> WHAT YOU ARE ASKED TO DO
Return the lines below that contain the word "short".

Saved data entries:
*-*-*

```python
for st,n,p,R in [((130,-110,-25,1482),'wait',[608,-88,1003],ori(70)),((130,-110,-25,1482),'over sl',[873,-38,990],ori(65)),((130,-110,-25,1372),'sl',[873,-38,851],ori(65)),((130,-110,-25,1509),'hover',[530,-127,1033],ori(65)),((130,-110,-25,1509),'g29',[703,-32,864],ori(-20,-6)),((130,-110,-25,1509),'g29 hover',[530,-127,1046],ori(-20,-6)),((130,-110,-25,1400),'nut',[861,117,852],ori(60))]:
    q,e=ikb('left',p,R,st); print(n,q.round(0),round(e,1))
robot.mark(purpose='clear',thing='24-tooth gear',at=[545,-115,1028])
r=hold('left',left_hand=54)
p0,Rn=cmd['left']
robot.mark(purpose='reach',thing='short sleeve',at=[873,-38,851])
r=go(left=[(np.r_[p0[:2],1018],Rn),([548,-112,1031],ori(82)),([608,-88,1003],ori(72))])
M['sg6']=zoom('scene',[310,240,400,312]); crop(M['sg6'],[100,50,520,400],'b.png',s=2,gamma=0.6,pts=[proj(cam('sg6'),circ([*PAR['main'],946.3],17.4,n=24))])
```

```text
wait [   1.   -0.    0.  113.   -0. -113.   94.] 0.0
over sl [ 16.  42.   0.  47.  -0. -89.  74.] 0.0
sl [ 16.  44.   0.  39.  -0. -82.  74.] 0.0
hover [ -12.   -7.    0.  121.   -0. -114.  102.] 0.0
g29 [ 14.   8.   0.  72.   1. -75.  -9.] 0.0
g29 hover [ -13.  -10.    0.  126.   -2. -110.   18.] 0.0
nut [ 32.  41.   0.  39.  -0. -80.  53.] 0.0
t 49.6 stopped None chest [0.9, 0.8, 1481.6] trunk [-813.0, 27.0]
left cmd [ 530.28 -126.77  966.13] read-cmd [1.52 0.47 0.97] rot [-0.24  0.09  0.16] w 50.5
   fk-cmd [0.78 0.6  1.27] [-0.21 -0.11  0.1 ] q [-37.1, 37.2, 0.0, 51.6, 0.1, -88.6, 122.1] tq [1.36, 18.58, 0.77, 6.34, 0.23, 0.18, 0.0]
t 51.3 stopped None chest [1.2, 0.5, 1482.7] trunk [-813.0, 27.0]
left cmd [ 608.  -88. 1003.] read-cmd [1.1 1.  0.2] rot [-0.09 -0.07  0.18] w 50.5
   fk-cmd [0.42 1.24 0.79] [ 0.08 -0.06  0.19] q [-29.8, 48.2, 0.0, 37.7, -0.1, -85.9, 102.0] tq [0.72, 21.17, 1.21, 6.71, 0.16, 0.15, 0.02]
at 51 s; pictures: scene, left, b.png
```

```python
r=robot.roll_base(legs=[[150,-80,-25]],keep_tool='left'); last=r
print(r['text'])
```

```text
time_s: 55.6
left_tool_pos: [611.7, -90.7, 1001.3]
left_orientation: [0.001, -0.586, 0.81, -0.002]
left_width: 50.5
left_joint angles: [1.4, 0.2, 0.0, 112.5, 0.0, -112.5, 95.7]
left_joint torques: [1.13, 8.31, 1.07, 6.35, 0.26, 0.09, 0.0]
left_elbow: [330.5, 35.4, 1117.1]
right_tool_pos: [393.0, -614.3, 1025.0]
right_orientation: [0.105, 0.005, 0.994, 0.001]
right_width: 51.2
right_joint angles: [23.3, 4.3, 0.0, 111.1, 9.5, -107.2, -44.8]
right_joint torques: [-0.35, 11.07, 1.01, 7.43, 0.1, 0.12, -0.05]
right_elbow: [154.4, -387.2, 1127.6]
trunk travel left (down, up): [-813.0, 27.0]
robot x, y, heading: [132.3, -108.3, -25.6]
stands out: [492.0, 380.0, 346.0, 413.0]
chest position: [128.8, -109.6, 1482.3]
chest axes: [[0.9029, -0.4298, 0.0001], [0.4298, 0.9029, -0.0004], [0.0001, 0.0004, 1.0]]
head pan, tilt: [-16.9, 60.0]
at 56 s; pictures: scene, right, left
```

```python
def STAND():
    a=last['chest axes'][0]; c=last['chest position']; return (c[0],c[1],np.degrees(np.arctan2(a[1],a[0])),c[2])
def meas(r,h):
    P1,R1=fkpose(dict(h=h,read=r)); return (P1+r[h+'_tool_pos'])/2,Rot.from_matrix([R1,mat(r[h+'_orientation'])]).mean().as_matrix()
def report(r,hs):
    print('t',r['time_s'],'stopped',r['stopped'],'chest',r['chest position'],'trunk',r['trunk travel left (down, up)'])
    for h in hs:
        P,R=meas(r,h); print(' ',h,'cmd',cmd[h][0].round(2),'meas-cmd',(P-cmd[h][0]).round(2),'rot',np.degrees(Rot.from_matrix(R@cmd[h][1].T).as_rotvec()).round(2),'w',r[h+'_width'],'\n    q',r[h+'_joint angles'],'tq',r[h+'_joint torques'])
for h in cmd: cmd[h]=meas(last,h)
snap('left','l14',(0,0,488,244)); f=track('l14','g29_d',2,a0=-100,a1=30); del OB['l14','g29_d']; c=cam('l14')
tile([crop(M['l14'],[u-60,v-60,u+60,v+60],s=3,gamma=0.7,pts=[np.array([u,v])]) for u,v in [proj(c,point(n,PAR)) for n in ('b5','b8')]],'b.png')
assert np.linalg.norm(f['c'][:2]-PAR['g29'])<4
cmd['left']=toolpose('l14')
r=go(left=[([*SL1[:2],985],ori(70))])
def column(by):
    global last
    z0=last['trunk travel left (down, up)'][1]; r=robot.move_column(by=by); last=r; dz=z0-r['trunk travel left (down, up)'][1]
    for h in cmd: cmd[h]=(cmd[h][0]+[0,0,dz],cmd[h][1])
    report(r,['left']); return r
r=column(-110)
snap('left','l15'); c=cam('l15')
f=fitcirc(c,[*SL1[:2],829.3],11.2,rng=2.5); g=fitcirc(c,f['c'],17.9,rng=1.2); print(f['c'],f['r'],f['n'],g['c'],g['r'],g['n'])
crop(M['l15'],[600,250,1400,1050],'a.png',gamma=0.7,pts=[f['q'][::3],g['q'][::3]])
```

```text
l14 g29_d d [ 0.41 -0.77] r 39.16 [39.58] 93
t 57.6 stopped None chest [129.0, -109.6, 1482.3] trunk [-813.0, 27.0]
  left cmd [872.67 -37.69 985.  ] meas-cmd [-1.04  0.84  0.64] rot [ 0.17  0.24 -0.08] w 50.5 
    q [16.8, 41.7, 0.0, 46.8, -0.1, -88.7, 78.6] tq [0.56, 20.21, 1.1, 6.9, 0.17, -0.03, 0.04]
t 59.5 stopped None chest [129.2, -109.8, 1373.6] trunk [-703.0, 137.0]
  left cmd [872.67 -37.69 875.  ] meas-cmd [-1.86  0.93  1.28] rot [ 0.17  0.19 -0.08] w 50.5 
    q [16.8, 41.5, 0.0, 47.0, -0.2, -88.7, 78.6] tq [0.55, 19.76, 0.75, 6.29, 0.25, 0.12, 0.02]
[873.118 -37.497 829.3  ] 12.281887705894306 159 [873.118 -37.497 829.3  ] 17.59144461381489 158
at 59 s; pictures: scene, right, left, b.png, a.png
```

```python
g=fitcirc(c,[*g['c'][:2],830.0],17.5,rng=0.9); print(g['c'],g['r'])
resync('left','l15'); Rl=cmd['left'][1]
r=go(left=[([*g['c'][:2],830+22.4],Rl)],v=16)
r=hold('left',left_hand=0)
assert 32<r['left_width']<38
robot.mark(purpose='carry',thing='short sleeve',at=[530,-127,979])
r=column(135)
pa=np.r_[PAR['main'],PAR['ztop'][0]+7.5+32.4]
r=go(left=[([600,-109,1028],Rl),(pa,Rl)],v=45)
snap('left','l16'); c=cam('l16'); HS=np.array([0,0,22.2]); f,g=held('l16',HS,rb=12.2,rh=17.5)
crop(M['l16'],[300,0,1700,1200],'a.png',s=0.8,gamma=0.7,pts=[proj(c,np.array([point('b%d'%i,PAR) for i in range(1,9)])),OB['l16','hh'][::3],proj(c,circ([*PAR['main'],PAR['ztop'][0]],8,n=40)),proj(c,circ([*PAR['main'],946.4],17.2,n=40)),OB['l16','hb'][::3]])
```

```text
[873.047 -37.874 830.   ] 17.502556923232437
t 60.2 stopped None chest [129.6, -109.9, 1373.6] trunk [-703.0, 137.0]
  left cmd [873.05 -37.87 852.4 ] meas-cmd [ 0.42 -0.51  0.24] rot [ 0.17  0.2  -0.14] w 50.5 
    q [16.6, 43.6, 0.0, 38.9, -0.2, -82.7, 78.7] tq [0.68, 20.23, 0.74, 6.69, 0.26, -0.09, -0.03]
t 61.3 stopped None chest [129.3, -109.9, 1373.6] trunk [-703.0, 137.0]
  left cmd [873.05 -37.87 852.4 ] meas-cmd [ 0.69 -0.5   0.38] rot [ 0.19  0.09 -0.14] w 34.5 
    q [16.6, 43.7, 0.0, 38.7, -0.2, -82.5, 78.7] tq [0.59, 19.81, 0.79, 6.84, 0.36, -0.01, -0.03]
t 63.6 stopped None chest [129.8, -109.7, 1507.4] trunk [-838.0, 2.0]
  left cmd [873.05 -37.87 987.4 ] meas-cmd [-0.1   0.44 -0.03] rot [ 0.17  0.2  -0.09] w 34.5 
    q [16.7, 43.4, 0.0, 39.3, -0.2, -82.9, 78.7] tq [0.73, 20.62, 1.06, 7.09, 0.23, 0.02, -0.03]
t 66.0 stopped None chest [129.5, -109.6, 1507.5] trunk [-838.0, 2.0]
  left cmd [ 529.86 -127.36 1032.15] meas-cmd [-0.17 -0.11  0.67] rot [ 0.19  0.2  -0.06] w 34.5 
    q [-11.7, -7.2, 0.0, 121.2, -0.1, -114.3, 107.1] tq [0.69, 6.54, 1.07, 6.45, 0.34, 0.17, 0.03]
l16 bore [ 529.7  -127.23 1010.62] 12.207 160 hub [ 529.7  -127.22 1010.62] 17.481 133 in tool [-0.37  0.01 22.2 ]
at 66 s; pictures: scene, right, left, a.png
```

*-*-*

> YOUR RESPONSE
robot.mark(purpose='reach',thing='short sleeve',at=[873,-38,851])
robot.mark(purpose='carry',thing='short sleeve',at=[530,-127,979])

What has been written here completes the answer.